Одна из проблем, беспокоивших Соссюра и оставшаяся им не выясненной, заключается в том, в какой степени анаграмматические построения были осознанными. Как замечает по этому поводу в специальном разделе завершающего тома своего четырехтомного труда по мифологии Леви-Стросс, Соссюр так и не смог сам преодолеть этой основной трудности, заключающейся в объяснении того, почему поэты никогда не говорили о сознательном использовании этого приема.
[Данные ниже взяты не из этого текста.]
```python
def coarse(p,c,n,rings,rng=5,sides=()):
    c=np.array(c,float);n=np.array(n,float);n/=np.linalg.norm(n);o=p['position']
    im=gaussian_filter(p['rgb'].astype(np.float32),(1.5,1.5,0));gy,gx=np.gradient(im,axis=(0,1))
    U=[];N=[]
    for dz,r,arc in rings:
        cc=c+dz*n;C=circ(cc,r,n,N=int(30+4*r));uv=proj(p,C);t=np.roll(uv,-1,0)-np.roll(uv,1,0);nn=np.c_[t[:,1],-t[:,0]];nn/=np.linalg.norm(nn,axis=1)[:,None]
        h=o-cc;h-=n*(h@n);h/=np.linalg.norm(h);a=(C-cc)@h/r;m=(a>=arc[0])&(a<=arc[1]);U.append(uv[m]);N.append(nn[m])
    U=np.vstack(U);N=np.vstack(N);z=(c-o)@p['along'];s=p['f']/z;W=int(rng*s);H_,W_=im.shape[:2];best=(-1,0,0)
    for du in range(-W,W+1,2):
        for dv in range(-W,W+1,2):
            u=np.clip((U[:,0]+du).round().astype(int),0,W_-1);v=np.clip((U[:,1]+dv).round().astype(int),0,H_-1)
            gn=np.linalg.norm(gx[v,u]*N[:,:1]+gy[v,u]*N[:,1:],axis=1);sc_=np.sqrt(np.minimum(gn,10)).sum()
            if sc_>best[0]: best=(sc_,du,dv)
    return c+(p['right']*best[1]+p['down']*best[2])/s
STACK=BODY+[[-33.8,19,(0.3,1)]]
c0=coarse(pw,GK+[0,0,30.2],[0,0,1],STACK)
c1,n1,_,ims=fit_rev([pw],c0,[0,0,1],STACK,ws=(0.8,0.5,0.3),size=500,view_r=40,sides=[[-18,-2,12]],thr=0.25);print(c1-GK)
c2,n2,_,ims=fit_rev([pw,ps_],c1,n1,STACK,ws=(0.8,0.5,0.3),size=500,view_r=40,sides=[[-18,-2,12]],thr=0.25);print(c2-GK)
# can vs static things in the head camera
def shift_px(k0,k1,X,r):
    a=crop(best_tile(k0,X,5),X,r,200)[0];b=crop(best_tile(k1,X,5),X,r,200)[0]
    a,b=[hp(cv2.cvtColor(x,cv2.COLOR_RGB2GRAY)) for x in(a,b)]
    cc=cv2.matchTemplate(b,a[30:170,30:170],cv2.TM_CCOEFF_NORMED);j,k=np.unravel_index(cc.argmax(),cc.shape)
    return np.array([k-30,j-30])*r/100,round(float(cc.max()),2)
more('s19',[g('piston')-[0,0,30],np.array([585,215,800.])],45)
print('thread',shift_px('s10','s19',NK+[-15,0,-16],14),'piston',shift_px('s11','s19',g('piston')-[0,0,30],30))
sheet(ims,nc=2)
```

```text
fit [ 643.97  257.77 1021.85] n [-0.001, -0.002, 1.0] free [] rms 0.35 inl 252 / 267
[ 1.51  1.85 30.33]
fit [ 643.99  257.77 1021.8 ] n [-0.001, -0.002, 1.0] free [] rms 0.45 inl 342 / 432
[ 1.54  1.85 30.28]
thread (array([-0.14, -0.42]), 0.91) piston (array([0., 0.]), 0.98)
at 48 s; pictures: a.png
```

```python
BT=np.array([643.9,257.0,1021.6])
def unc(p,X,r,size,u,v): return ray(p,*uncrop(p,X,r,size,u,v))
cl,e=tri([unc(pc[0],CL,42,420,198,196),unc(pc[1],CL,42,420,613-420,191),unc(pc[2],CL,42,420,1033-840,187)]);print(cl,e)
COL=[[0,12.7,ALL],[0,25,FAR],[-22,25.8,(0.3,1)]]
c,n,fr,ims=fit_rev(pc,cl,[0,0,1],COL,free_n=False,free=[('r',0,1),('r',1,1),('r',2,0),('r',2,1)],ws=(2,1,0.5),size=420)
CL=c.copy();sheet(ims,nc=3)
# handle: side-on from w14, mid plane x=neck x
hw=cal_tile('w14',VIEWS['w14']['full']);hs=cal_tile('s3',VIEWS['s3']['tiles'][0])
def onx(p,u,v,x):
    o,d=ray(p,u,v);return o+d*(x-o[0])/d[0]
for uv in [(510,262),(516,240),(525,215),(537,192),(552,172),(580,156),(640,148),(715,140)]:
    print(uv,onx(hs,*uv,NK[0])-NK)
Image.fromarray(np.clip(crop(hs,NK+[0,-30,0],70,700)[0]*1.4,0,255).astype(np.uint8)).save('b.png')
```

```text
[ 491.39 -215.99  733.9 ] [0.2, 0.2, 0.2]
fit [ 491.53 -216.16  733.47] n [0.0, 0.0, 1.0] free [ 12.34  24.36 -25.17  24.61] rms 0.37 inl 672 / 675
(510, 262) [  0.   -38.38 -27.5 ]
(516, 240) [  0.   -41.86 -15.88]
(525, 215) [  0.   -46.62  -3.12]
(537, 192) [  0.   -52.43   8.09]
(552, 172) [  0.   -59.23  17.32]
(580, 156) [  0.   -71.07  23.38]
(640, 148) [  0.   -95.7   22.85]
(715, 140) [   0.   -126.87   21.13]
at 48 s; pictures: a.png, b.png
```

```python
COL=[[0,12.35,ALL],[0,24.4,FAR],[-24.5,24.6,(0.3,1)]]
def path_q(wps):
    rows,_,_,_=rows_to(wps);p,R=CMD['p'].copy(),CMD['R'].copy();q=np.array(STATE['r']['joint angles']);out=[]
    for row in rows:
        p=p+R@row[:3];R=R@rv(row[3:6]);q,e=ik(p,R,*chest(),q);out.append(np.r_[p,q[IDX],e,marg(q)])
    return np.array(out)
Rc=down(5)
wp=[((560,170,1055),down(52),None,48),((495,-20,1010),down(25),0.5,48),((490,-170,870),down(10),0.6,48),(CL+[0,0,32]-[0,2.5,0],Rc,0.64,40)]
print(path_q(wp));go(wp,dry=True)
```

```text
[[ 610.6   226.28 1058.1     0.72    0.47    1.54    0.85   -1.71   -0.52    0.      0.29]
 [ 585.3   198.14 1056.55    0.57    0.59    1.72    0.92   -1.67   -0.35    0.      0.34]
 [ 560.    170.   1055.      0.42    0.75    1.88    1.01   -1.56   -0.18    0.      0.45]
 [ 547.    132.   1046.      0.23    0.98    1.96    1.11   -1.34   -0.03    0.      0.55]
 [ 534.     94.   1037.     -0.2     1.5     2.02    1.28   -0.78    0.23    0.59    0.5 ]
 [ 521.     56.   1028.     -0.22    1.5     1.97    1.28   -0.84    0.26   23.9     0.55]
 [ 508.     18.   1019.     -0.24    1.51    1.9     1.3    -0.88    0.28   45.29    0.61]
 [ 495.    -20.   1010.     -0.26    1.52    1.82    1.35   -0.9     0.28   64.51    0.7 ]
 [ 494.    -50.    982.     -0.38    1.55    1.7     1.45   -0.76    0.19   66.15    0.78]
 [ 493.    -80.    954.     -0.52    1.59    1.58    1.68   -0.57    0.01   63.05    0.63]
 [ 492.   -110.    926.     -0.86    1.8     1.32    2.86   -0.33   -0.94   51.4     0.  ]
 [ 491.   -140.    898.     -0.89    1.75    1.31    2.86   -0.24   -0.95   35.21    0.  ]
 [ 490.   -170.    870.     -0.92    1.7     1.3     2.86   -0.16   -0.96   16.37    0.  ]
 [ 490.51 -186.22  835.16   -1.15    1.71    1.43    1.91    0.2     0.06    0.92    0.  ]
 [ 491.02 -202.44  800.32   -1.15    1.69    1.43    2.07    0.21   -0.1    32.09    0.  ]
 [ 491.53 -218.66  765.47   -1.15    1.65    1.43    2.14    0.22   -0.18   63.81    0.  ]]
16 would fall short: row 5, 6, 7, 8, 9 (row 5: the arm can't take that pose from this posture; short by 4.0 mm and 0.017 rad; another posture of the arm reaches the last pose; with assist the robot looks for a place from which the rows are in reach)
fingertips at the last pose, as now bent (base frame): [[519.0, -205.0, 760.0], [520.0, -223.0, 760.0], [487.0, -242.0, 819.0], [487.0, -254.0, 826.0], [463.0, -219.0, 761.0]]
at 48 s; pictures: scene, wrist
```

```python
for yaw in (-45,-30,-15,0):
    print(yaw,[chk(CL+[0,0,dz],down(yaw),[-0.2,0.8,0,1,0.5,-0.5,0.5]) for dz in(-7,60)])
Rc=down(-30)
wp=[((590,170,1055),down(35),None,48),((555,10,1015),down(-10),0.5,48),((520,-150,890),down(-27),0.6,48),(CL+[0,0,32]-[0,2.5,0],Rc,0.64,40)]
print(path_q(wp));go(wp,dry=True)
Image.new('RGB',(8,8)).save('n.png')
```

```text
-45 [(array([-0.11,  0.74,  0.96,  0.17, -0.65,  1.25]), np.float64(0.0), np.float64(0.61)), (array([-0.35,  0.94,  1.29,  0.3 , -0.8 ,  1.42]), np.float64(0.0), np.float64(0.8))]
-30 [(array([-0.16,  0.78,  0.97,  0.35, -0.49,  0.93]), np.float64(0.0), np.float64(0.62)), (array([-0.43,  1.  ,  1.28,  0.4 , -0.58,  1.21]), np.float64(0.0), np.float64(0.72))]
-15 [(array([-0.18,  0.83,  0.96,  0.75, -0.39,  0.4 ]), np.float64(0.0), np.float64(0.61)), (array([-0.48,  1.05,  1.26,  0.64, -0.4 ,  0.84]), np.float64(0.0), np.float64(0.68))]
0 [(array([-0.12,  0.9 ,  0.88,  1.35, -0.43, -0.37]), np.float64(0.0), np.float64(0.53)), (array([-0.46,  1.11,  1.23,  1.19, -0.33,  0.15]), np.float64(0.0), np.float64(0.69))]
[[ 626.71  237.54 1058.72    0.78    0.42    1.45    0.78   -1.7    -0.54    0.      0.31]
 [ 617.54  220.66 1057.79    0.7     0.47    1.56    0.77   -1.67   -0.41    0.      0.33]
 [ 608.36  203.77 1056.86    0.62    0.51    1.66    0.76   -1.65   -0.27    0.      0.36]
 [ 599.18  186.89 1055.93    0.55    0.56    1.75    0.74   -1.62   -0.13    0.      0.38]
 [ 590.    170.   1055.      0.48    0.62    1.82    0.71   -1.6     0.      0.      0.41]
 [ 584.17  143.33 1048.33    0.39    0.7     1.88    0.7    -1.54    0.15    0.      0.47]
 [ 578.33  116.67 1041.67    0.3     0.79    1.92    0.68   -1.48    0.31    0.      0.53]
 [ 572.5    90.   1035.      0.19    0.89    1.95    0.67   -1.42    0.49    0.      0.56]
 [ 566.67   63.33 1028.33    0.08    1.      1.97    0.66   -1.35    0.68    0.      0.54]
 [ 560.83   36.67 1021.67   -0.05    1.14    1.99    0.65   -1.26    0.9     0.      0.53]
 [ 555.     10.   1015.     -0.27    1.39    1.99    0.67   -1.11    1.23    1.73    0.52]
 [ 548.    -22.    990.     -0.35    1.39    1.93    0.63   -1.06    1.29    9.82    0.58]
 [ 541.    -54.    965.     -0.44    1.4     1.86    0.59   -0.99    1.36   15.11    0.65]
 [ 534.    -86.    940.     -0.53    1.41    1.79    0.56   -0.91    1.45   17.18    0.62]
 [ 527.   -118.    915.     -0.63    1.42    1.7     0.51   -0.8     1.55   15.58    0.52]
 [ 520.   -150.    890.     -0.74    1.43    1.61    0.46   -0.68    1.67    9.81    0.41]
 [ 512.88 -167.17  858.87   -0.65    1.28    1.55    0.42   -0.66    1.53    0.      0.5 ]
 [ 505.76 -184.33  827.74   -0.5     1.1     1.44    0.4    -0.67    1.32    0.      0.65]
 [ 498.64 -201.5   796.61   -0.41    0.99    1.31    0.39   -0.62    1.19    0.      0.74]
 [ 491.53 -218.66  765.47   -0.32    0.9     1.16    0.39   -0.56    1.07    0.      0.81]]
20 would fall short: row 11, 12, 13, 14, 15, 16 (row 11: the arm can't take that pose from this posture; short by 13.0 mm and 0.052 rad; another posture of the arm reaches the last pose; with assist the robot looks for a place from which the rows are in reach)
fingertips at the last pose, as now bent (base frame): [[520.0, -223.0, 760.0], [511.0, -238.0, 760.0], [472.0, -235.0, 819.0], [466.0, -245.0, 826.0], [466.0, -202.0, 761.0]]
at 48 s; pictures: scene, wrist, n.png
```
Леви-Стросс видит семиотическое объяснение этого в том, что «речь идет о частном приложении закономерности, одновременно и основополагающей, и архаичной, которая могла продолжаться благодаря бессознательному следованию более древним поэтическим моделям» (Леви-Стросс 1971: 581–582).

В этой связи Леви-Стросс выдвигает общее понятие «анаграмматических возможностей» текста, представляющееся весьма продуктивным с точки зрения рассмотренной теоретико-информационной модели поэтического текста (ср. Иванов 1974а). Правильность мысли Леви-Стросса об общесемиотическом значении этой закономерности подтверждается в особенности разительными аналогиями в музыке, на которые впервые обратил внимание еще Мейе, в своем ответе на письмо Соссюра об анаграммах сославшийся на использование букв фамилии Баха в его собственных сочинениях (Бенвенист 1964, Старобинский 1964). В свете рассмотренной выше концепции Эйзенштейна, для которого тема пронизывает все составные части текста вплоть до наименьших «фигур», из которых складываются отдельные знаки, понятно его внимание к тому анаграмматическому методу, которым пользовался Бах, создавая музыкальную тему из начертания собственного имени (г. 4: 300. т. 5: 471).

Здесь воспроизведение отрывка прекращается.